Solitary bone lesions involving the toes can cause a significant deformity (Sproule et al., 2004; Tsang and Wu, 2008). Various differential diagnoses consist of Brodie’s abscess, subungual exostosis, Garre’s sclerosing, osteomyelitis, fibrous dysplasia, healing fracture, Ewing’s sarcoma, osteochondritis dissecans, chronic bone abscess, benign and malignant bone tumors, chondroblastoma, monoarticular arthritis or osteoid osteoma (Cerase and Priolo, 1998; Kahn et al., 1983). The incidence of osteoid osteoma is approximately 10% in all benign bone tumors and 2-3% of all primary bone tumors (Kransdorf et al., 1991). Involvement of the phalanges of the toes is uncommon and consequentially, misdiagnosis is frequent. Especially, if the symptom pain is missing. Though, a clear differentiation between malignant and benign osteoblastic tumors is extremely important (Cerase and Priolo, 1998; Greenspan, 1993). This study describes for the first time a painless osteoid osteoma involving the distal phalanx of the great toe in an adolescent with emphasis on the clinical presentation, radiographic appearances, pathological features and treatment.

MATERIALS AND MATHODS

Case report: A 14 years old caucasian boy was admitted to the Pediatric Surgery Department with painless progressive enlargement of the distal phalanx of his great right toe. The slow growing enlargement was first recognized half a year ago while buying new shoes but remained painless. The patient was first treated conservatively with different topical agents without any success. His general health was good and his past medical history was unremarkable. There was no positive family history of gout, unknown fever or trauma to the area.
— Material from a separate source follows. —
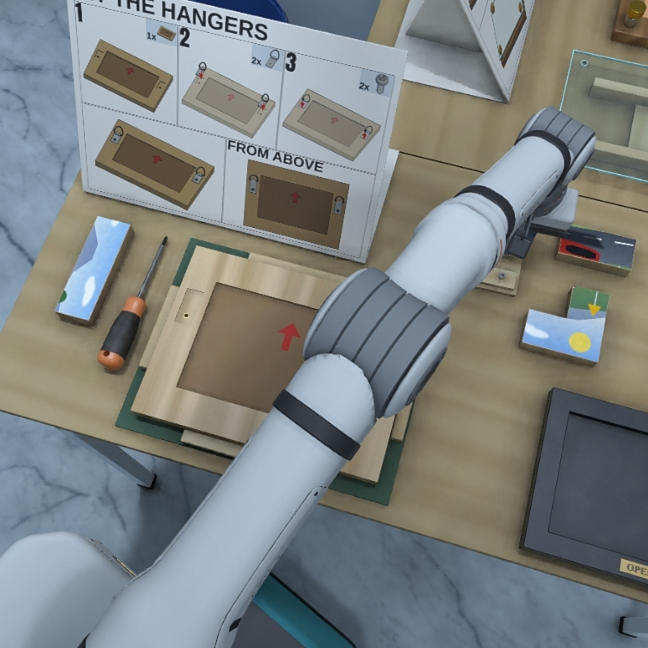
Physical examination: It revealed a bulbous enlargement of the distal segment of the great toe (Fig. 1). The nail and the soft tissue of the pulp were hypertrophied with obliteration of the normal angle between the base of the nail and the skin. There was no accompanying erythema or increase in local temperature and no pain occurred in moving. Mild tenderness was present without any limited range in motion. Vascular and neurologic parameters were normal. The remaining physical examination was within normal limits.

 

Fig. 1:	Entargement and clubbing of the distal phalanx of the right great toe with obliteration of the normal angle between the base of the nail and skin

 

 

Fig. 2:	Preoperative computered tomography of the distal right hallux with the central nidus (a) oblique view (b) dorsoplantar view

 

Radiographic examination: It was already done outside by the referring physician. No abnormal findings could be seen on first routine roentgenograms. One month before admission computered tomography and MRI revealed a suspicious 0.5x0.7 cm, ovoid circumscribed area of radioluceny and cortical defect at the tip of the distal phalanx of the right hallux (Fig. 2a, b). The radiologist’s interpretation indicated the possibility of acute osteomyelitis, subungual exostosis, osteochondroma and osteoma.
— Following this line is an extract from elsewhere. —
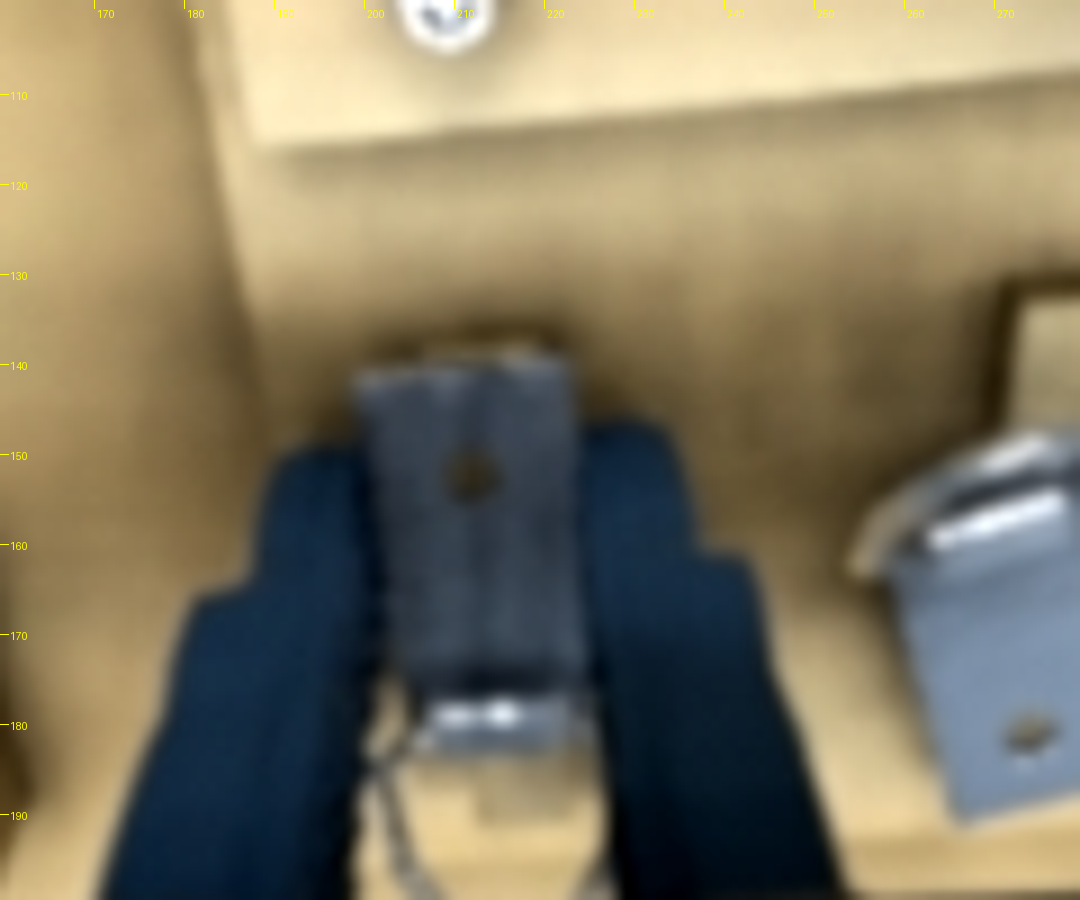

In light of diagnostic findings, the decision to excise the lesion was made. At surgery following aseptic preparation, attention was first directed to the nail plate which was avulsed until the nail fold. Then, the nail bed was dissected and preparation followed. With dissecting scissors and osteotome the lesion was shelled out completely (Fig. 3a, b). After deep structures were coaptated with absorbable sutures, the nail bed was reconstructed and the nail was put in place fixed by non- absorbable sutures. The patient’s postoperative course was uneventful.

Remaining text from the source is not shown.